There are many mainly abstract concepts that bring potential benefits that are impossible to quantify, such as “digital transformation.” Data, however, is not so abstract – it is real, it is tangible, and the benefits understanding and leveraging it brings to enterprises can make a measurable, notable difference.
Call it what you will, but data “disruption,” as described in a recent McKinsey report, is a great way to describe the impact of a well-tuned, innovative data analytics strategy that turns corporate thinking on its head.
It’s notable that these are still the very, very early days of data disruption, and most organizations have not fully realized, let alone recognized, its potential. “Most companies are capturing only a fraction of the potential value from data and analytics. Our 2011 report estimated this potential in five domains; revisiting them today shows a great deal of value still on the table,” write a team of McKinsey analysts led by Nicolaus Henke. “The greatest progress has occurred in location-based services and in retail, both areas with digital native competitors. In contrast, manufacturing, the public sector, and health care have captured less than 30 percent of the potential value we highlighted five years ago. Further, new opportunities have arisen since 2011, making the gap between the leaders and laggards even bigger.”
Notably, Henke and his team are adamant that the potential of data disruption “has not been overhyped.”
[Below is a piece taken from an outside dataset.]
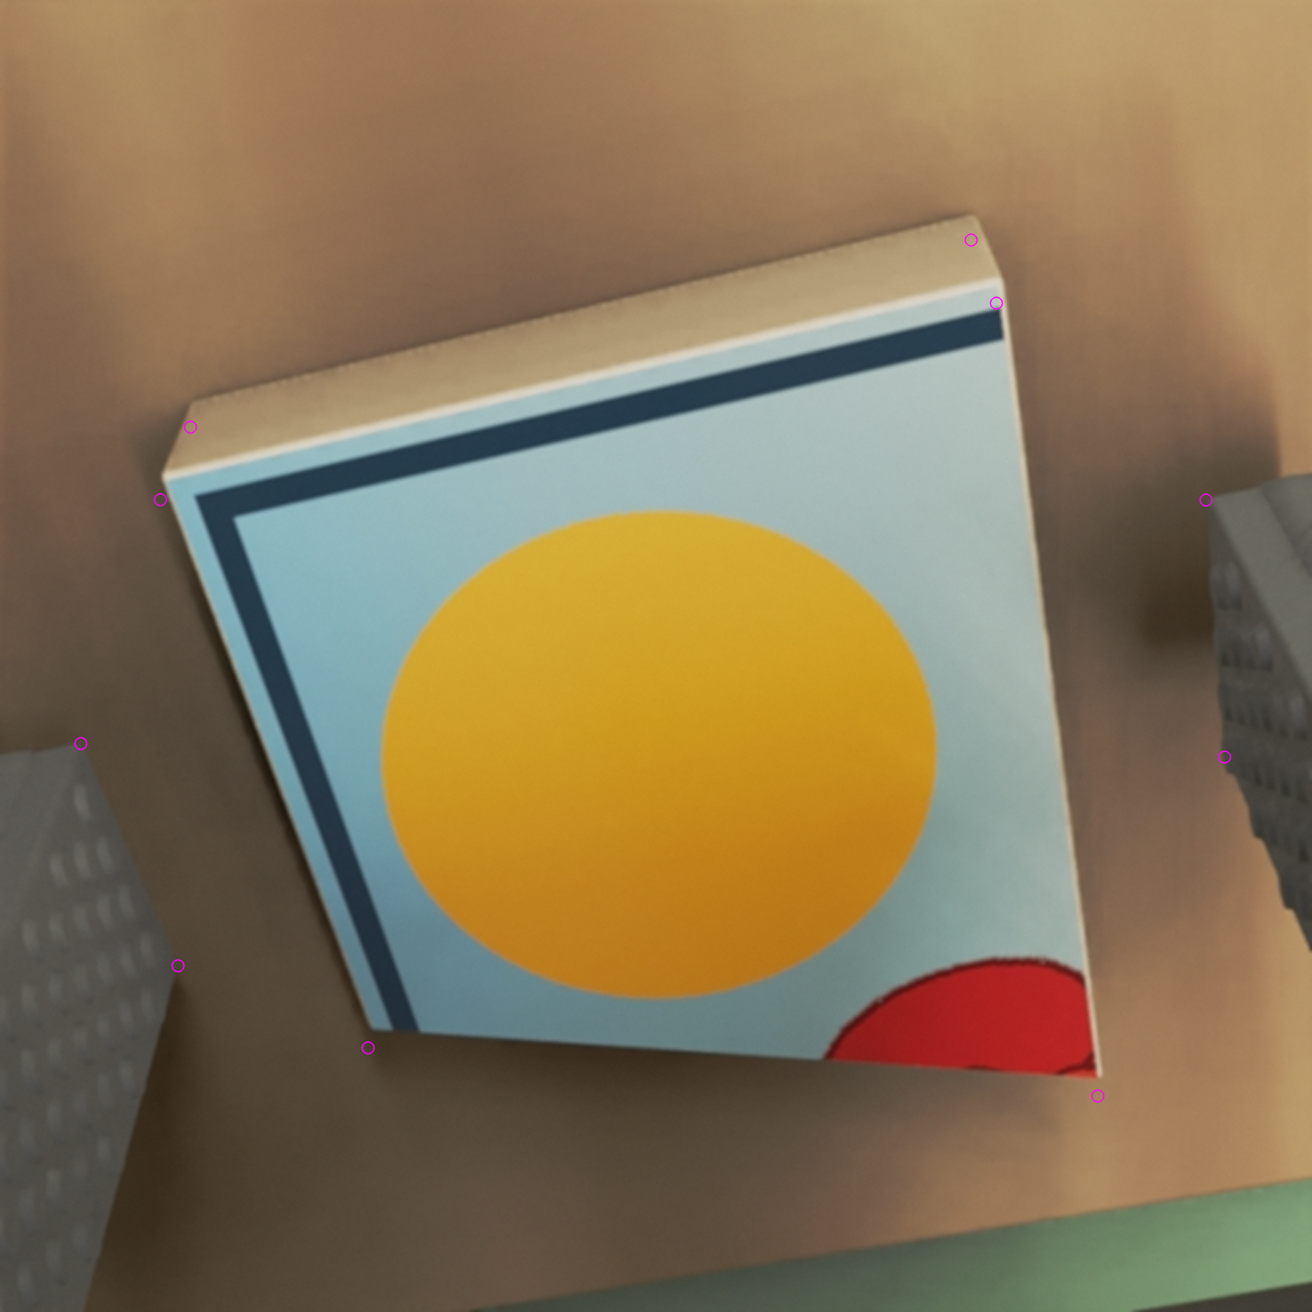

So, the data revolution is coming, where and how will it deliver? The McKinsey team provides some clues, describing six key areas in which data disruption will likely – or already is, in some cases – making its mark:
Orthogonal data opens up new ways of looking at opportunities and problems. There are many types of data from many different sources, and as organizations open up to new data, they will open up new avenues of business. “In industries where most incumbents have become used to relying on a certain kind of standardized data to make decisions, bringing in fresh types of data sets to supplement those already in use can change the basis of competition,” Henke and his co-authors observe. Insurance companies, for example, are beginning to discover the power of orthogonal data. “New companies have entered the marketplace with telematics data that provides insight into driving behavior — this is orthogonal to the demographic data that had previously been used for underwriting.”
Data opens up market-driven platform-based services. Big data is giving rise to digital marketplaces that don’t produce goods or services themselves, but provide data-driven solutions that bring producers and consumers together to address market needs. “Platforms such as Uber, Lyft, and Chinese ride-sharing giant Didi Chuxing have been able to expand rapidly without acquiring huge fleets themselves, making it easy for new drivers to put their own underutilized assets to work,” the McKinsey team observes. Such platform-based businesses employ data and analytics to deliver data “in real time and on an unprecedented scale—and this can be transformative in markets where supply and demand matching has been inefficient.”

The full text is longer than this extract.